The Legacy Architecture and Its Known Failure Modes

Stochastic catastrophe models for severe convective storms have historically operated from the same design premise: generate a large set of synthetic storm events by sampling from historical frequency and severity distributions, run those events over an exposure database, and aggregate the resulting losses to produce a loss exceedance curve. The framework is sound for perils where the hazard is well-measured, relatively uniform over space, and stable over time. SCS violates all three conditions.

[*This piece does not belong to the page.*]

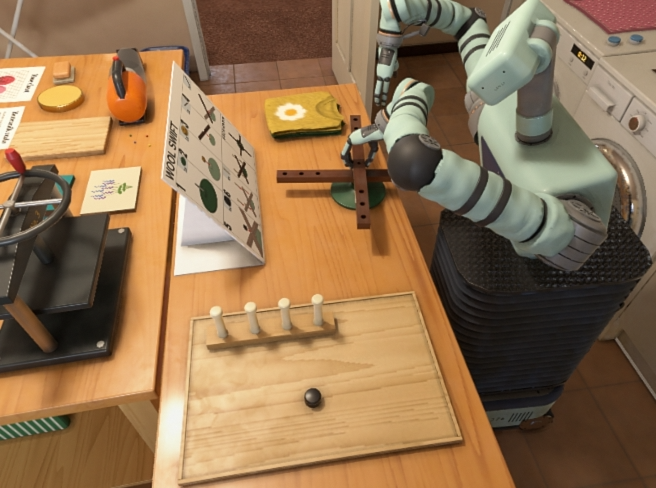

Hail, tornado, and straight-line wind hazards vary sharply over distances measured in tens to hundreds of meters, a spatial scale that coarse hazard grids miss entirely. A legacy model running at one-kilometer or coarser resolution fails to capture the block-by-block intensity gradient that determines whether a property in a dense urban corridor sustains cosmetic hail damage or total roof failure. The event set problem is equally significant. The meaningful U.S. severe convective storm record extends back roughly 70 years in most geographies and is shorter in others, giving stochastic generators a limited basis for tail events. Event sets calibrated on the 1950-2010 record underweight the contribution of derecho events, which can generate losses comparable to small hurricanes but track entirely differently from typical supercell clusters, and they underrepresent the extent of multi-day outbreak clusters whose aggregate damage accumulates across hours-clause boundaries.

The vulnerability side of legacy models carries additional structural limitations. Most legacy SCS models estimate the expected damage ratio for a given hazard intensity, a mean damage ratio approach that discards variance information entirely. That matters for reinsurance pricing because the variance in loss outcomes at a given intensity determines the shape of the loss distribution at attachment. A model that correctly estimates the mean loss but underestimates variance will systematically misprice per-occurrence excess layers relative to aggregate covers. The financial modeling gap compounds both. Policy terms for residential and commercial property now routinely include actual cash value endorsements for roofs, cosmetic damage exclusions for hail, and deductible structures that vary by coverage type and geography. Legacy SCS models either ignored cosmetic damage exclusions or handled them through aggregate rule-of-thumb adjustments applied outside the stochastic engine, overstating gross losses in hail-heavy states where cosmetic exclusions are widespread and understating the frequency of events that breach a given deductible after the exclusion is applied.

Inside the HD Framework: Hazard, Vulnerability, and Financial Precision

The Moody's RMS North America SCS HD Models address each of these gaps through a three-layer architectural change: physics-based hazard simulation at high spatial resolution, vulnerability curves built from actual claims experience rather than engineering judgment, and a financial module that mirrors the policy terms carriers actually write.

The hazard layer uses a physically consistent simulation framework rather than statistical resampling of historical events. Physical simulation can generate rare, coherent event types that are underrepresented in the historical record, including derechos and supershear convective outbreaks, by running the underlying atmospheric dynamics rather than drawing from a bounded empirical sample. It also preserves spatial correlation across the storm footprint at grid resolutions of hundreds of meters, a scale relevant to block-by-block exposure variation in high-density urban markets. The stochastic catalog runs to more than 12 million events across 50,000 simulated years, with 16 distinct hail size categories providing the granularity needed to distinguish cosmetic damage from structural failure at the individual property level. Derechos, which legacy models often treated as anomalous or excluded from event sets entirely, receive explicit simulation treatment because their loss dynamics, specifically the extent of straight-line wind damage across a wide geographic corridor, differ from supercell patterns in ways that matter for aggregate program structuring.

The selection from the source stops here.